Whether you’re just starting to exercise or looking to put the fire back into your workout, adding a fun new activity will reenergize your fitness routine. Take this short quiz and find a new fit.
Ready to get your heart pumping, climb some hills, and burn major calories, all within the comfort of your own gym? If so, indoor cycling might be great for you. Indoor cycling is a tried and true workout that delivers serious bang for your buck.
What is indoor cycling?
Indoor cycling offers a lot of flexibility. If you need the motivation of others around you to keep you going, most gyms offer indoor cycling classes. If you prefer to go solo, hop on a stationary bike and go at your own pace. There are two main types of bikes; upright and recumbent. Upright bikes are more similar to an outdoor bicycle. Recumbent bikes, however, offer a sometimes more comfortable workout, which can be great for beginners.
How do I get started?
Most gyms, and of course cycling studios, have bikes available for your use. The majority of classes don’t require anything except for athletic clothes and shoes; others will require you to rent clip in shoes. Just call ahead and find out what you need.
What are the health benefits of indoor cycling?
Depending on the intensity of your workout, there are many different health benefits you can expect from indoor cycling.
- Cardio: The clearest benefit of cycling is cardio. Riding the bike at any resistance and speed will get your blood flowing, but the ability to add resistance as you get stronger means it can continue to be a great workout, even as you get in better shape.
- Easy on the joints: Cycling is a low impact sport, unlike running which can be hard on your joints over time, cycling is considered to be low stress and is therefore even more ideal for those just starting their fitness journey.
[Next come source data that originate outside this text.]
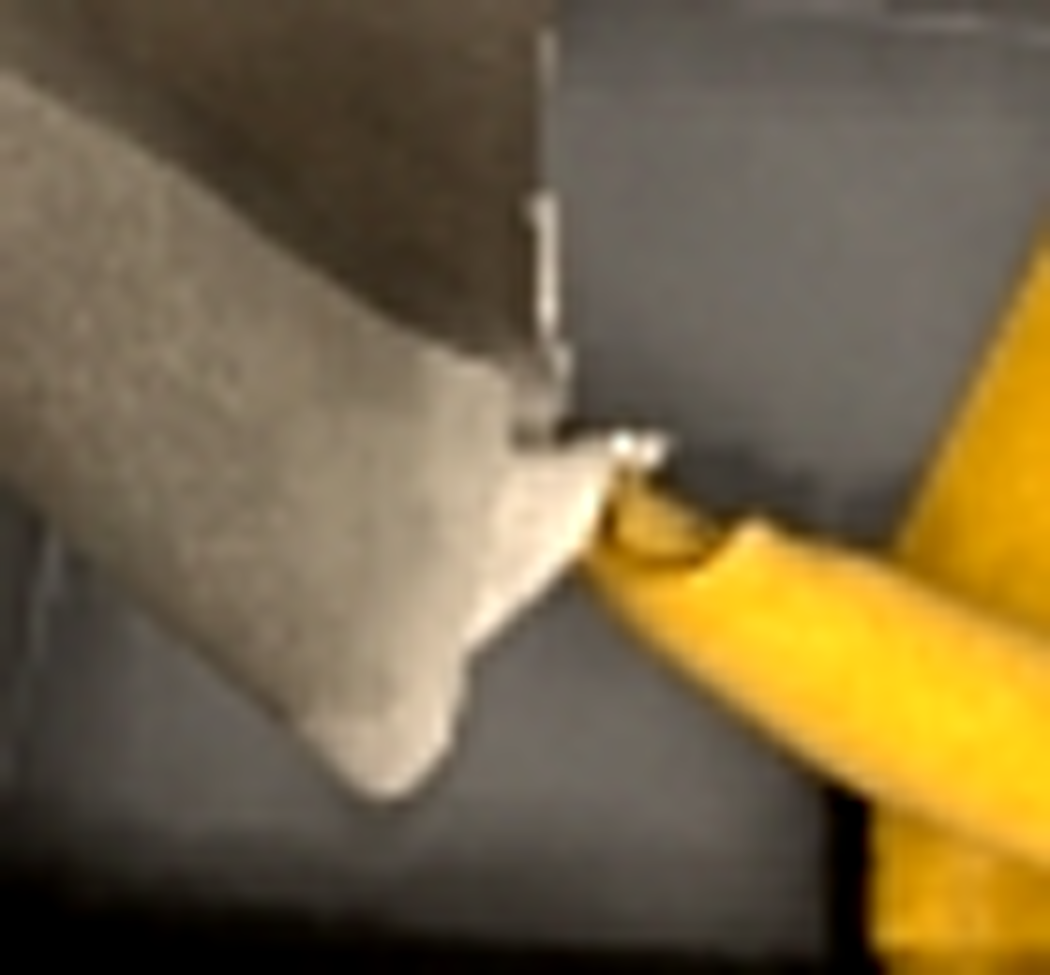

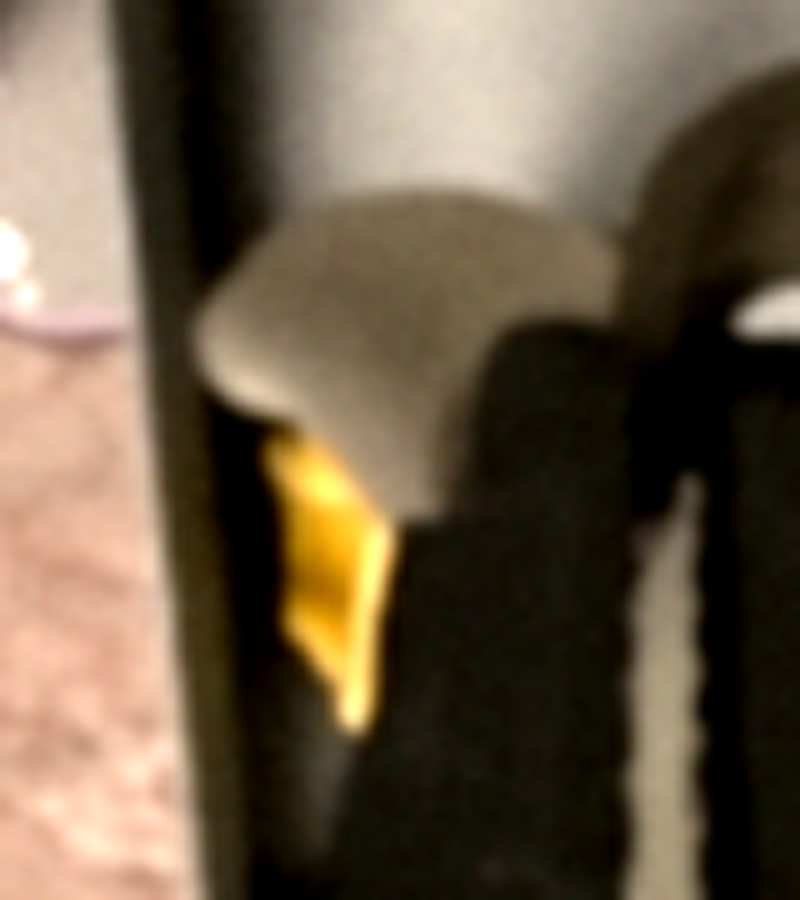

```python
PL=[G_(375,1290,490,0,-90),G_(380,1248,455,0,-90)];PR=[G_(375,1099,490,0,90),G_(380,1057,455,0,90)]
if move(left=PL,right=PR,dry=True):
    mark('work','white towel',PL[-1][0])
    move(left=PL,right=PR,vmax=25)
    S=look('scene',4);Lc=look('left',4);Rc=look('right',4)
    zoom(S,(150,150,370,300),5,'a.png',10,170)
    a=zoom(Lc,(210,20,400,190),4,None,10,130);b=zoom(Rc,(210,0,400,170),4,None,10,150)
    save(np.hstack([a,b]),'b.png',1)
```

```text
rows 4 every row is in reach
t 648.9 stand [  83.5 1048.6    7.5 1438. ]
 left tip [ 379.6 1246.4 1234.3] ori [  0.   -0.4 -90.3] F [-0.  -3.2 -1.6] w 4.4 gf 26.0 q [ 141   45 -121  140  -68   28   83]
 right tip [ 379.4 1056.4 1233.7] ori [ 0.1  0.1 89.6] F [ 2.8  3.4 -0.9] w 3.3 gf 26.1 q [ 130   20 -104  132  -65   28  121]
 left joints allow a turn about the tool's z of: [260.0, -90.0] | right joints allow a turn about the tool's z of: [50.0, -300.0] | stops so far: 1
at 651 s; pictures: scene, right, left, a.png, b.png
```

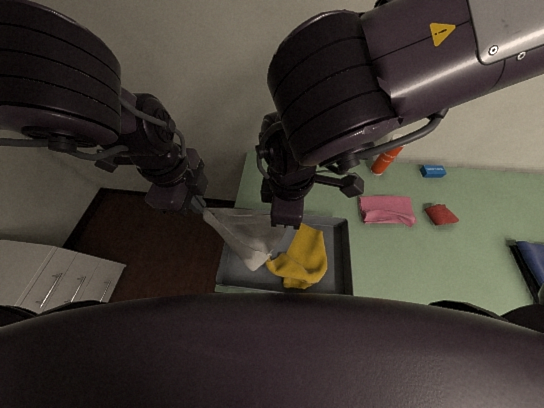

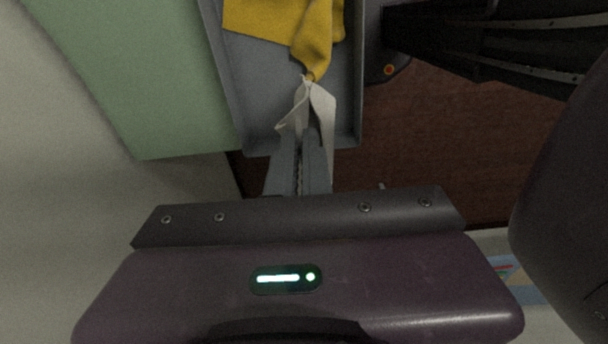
- Strength: Despite its low impact nature, cycling is a great way to build your lower body, namely your leg muscles. Stationary bikes allow for adjusting resistance which allows for more muscle building rides.
What else do I need to know about cycling?
Cycling classes can be seriously strenuous. But you are in control of your bike and its resistance, which means you can tailor the class to your ability. Follow along with your instructor, do the same sprints and climbs as the rest of your class, but do them at whatever resistance suits you best. There’s no shame in taking it down a notch or two if you’re just getting started.
Whether you’re taking a class or cruising on a stationary bike on your own, it’s important to ask for help in setting up your bike. You’ll want to make sure your seat height, handlebar height and the distance between your seat and handlebars are ideal for you height to avoid injury.
Make sure to gradually work your way up to longer rides, especially since your body might not give you as many signals you need to stop as it would with a higher impact activity.
This information is for educational purposes only and is not intended as a substitute for medical diagnosis or treatment. You should not use this information to diagnose or treat a health problem or condition. Always check with your doctor before changing your diet, altering your sleep habits, taking supplements, or starting a new fitness routine.